18
Numataka, de pie ante un enorme ventanal de su rascacielos de Tokio, dio una larga calada a su puro y sonrió para sí. Apenas podía dar crédito a su buena suerte. Había vuelto a hablar con el norteamericano, y si todo marchaba de acuerdo con lo previsto, Ensei Tankado ya habría sido eliminado, y le habían confiscado su copia de la clave de acceso.
Era irónico, pensó Numataka, que fuera él quien acabara en posesión de la clave de acceso de Ensei Tankado. Tokugen Numataka había conocido a Tankado muchos años antes. El joven programador había acudido a Numatech Corp., recién salido de la universidad, en busca de empleo. Numataka le había rechazado. No cabía duda de que Tankado era brillante, pero en aquel tiempo existían otras consideraciones. Si bien Japón estaba cambiando, Numataka se había educado en la vieja escuela. Vivía según el código del menboko: honor y apariencia. La imperfección no se toleraba. Si contrataba a un lisiado, avergonzaría a su empresa. Había tirado el curriculum de Tankado sin ni siquiera echarle un vistazo.

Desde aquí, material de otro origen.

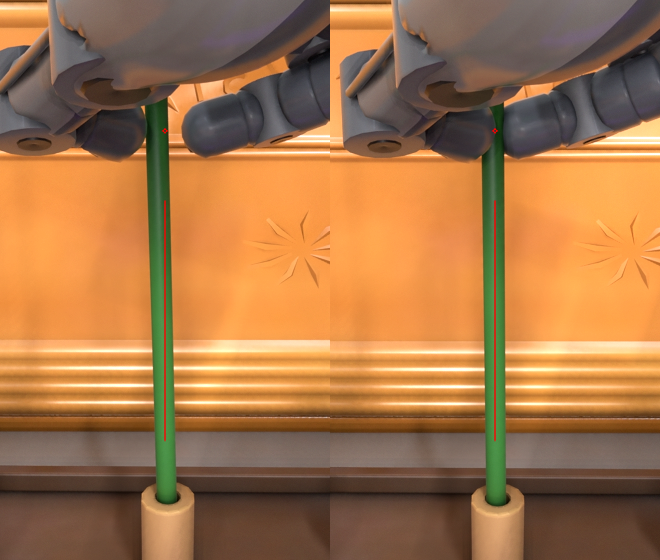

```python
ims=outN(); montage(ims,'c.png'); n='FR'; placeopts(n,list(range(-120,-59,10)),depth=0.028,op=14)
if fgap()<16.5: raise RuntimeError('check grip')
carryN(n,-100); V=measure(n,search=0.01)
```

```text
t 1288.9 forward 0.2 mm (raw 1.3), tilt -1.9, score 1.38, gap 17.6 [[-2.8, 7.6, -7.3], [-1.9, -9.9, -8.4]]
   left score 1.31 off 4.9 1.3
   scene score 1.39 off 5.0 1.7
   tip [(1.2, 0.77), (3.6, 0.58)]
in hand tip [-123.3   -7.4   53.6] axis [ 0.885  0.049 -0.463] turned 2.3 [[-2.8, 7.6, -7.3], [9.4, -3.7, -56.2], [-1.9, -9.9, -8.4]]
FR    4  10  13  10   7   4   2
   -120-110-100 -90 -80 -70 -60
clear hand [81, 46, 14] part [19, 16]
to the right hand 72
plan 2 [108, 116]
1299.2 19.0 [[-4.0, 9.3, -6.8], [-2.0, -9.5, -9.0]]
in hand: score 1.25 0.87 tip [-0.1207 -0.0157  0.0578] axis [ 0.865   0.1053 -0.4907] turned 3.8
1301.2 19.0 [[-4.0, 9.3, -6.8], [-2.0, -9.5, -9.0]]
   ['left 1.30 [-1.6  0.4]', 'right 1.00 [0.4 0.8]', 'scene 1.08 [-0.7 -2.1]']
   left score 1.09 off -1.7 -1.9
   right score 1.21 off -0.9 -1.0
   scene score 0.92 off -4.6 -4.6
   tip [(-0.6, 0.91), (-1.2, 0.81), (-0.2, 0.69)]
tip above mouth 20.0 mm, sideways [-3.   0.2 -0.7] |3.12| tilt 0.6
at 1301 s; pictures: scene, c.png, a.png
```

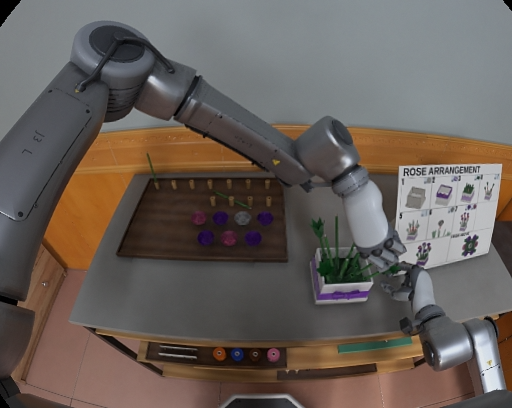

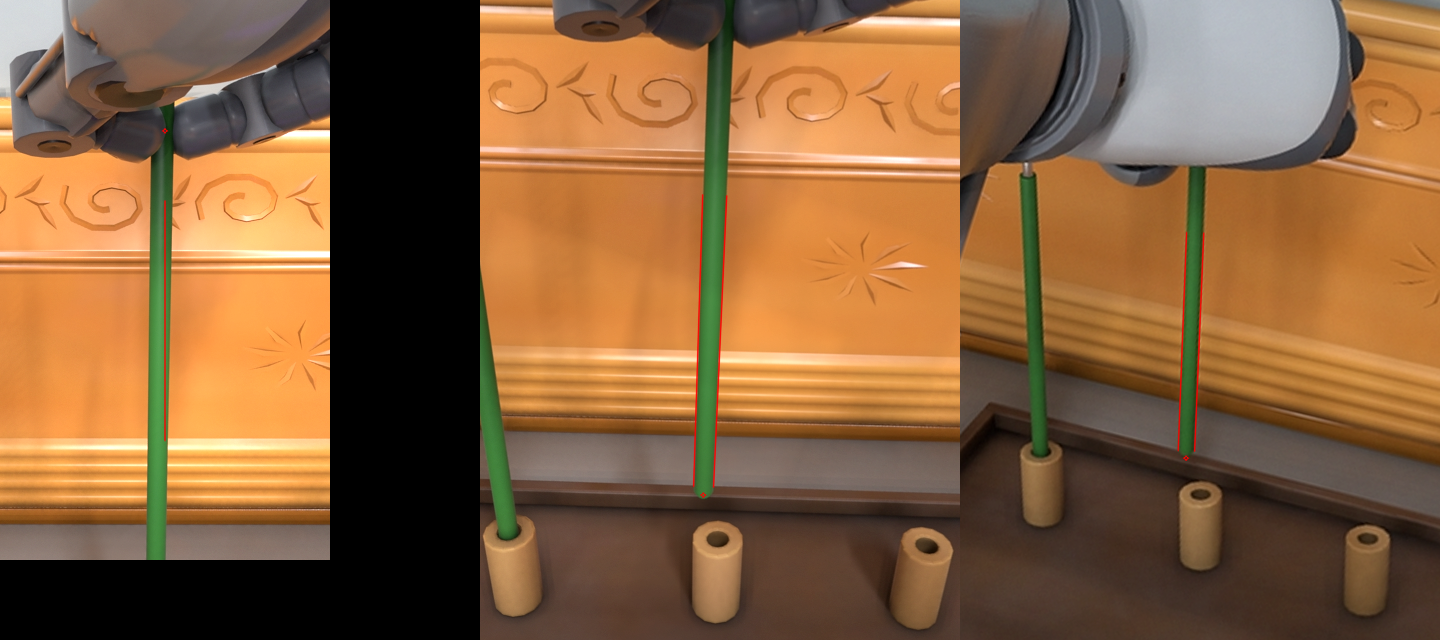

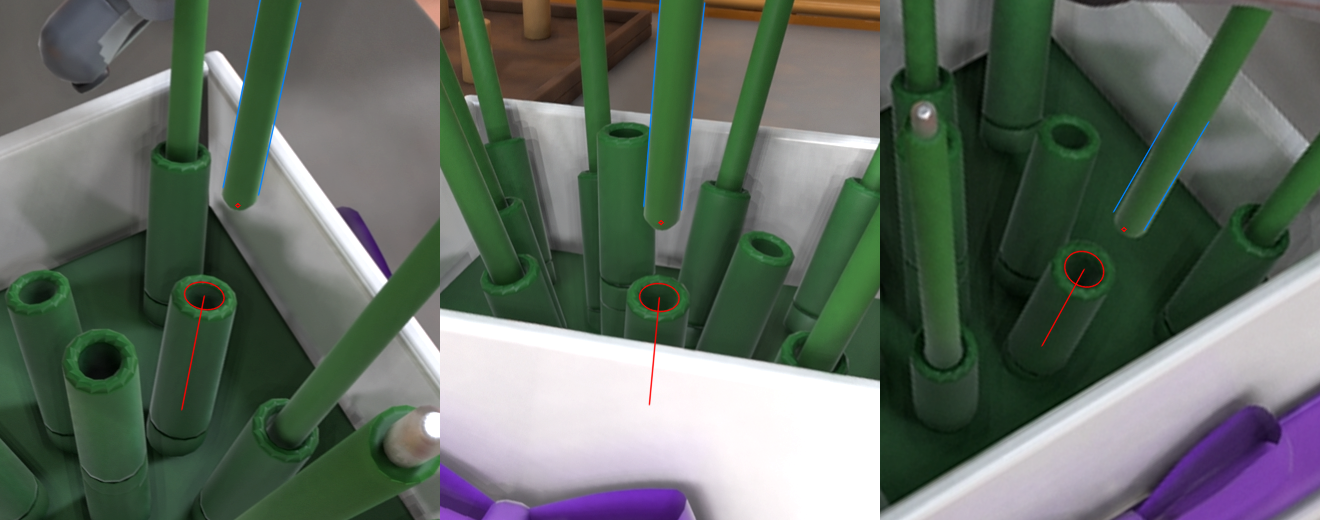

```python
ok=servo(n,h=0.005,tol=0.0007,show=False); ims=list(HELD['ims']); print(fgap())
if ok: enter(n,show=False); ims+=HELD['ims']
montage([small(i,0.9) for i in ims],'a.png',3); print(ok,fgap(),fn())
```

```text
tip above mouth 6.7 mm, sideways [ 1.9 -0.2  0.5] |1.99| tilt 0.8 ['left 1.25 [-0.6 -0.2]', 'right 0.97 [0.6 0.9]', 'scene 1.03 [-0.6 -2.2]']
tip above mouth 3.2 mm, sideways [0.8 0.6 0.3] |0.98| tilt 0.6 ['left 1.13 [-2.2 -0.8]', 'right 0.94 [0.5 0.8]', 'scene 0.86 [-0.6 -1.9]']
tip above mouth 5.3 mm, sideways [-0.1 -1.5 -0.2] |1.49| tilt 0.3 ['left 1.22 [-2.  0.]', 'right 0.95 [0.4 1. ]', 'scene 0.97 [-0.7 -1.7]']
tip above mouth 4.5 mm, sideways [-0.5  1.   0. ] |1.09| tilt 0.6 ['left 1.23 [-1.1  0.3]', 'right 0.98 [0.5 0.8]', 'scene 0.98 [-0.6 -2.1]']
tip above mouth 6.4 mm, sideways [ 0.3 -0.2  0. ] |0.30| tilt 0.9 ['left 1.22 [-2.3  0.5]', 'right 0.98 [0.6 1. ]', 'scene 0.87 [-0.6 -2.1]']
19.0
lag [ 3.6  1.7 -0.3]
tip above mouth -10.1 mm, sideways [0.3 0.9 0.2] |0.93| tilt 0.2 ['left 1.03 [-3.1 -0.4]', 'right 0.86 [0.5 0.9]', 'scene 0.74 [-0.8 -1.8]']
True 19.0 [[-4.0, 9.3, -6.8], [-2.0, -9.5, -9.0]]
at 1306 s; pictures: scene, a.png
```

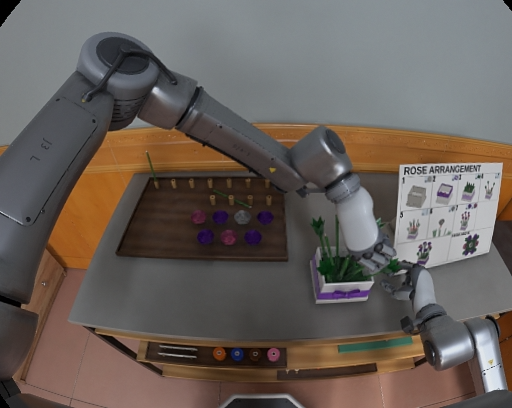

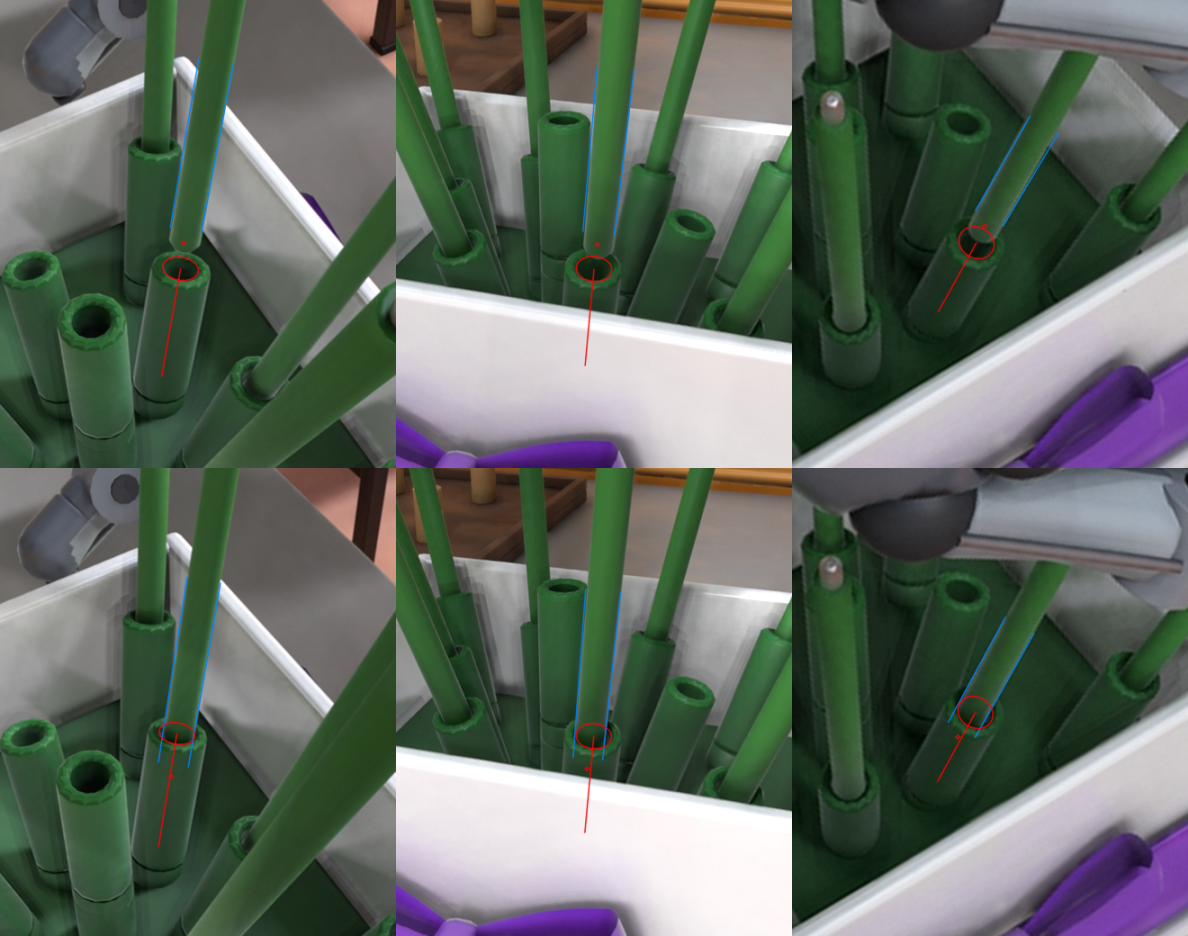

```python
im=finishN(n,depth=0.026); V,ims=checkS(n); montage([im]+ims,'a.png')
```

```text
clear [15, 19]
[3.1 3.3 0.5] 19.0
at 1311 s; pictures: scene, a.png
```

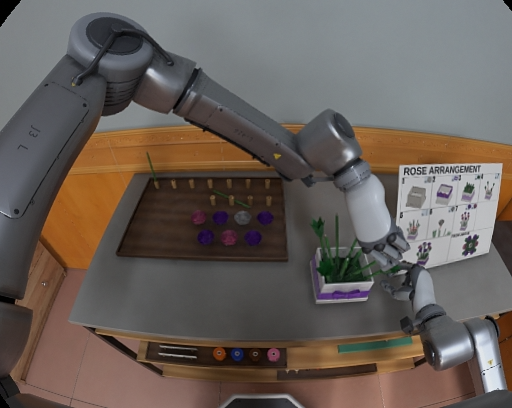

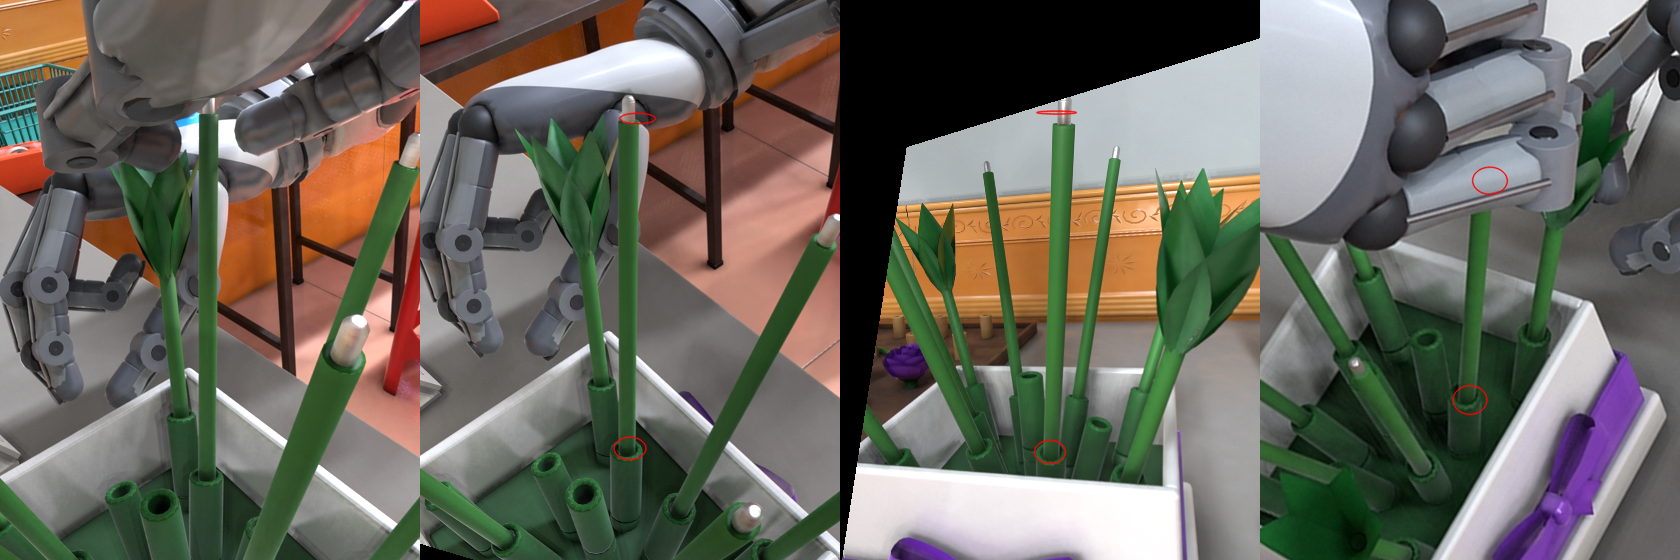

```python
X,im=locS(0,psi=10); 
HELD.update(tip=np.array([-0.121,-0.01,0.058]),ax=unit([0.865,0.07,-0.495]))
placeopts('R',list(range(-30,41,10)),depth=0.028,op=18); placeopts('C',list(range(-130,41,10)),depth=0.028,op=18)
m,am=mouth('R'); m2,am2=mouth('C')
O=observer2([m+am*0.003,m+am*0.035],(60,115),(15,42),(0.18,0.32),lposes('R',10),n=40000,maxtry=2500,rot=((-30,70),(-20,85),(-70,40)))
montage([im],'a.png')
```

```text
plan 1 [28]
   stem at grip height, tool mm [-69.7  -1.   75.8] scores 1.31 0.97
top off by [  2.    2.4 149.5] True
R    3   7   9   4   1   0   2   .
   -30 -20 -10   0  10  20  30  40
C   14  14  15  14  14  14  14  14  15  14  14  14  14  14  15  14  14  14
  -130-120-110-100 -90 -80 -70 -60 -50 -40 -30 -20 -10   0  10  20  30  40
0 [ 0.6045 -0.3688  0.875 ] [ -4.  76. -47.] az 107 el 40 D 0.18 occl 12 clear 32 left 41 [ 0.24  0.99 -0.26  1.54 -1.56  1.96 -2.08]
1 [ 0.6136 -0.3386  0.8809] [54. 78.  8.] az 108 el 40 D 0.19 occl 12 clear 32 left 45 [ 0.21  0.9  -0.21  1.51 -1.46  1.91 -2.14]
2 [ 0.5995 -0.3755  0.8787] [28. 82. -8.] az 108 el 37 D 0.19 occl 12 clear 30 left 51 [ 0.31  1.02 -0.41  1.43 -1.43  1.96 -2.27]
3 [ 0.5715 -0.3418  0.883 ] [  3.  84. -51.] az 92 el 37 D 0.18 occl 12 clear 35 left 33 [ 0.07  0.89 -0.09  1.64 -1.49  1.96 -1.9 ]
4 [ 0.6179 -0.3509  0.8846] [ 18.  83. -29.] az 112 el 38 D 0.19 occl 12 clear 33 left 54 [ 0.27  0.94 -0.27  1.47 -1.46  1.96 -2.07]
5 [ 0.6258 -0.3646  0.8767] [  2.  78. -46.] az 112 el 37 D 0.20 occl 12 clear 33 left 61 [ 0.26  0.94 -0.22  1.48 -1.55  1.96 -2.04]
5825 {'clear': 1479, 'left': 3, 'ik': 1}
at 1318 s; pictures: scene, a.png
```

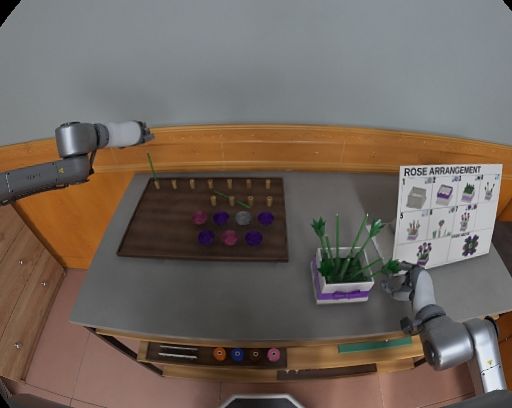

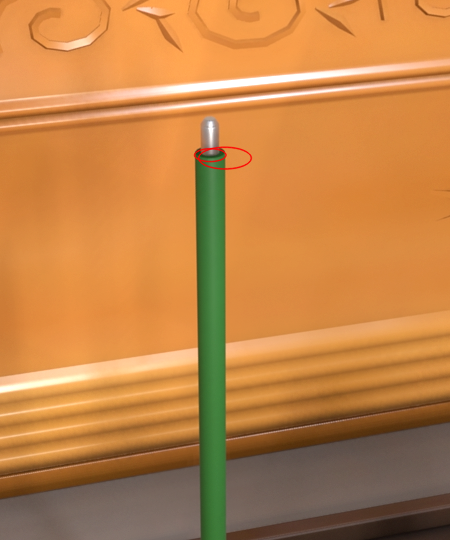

Volvió a consultar su reloj. El norteamericano, Dakota del Norte, ya tendría que haber llamado. Numataka sintió una punzada de nerviosismo. Confió en que nada se hubiera torcido.
Si las claves de acceso eran lo que le habían prometido, desencriptarían el software más deseado de la era informática, un algoritmo de encriptación digital invulnerable. Numataka grabaría el algoritmo en chips a prueba de falsificaciones y los distribuiría a fabricantes de computadores, gobiernos, industrias y, tal vez, a los mercados prohibidos…, el mercado negro del terrorismo mundial.
Numataka sonrió. Daba la impresión de que, como de costumbre, había recibido el favor de las sichigosan, las siete deidades de la buena suerte. Numatech Corp. estaba a punto de controlar la única copia de fortaleza digital existente. Veinte millones de dólares era mucho dinero, pero teniendo en cuenta el producto, era el robo del siglo.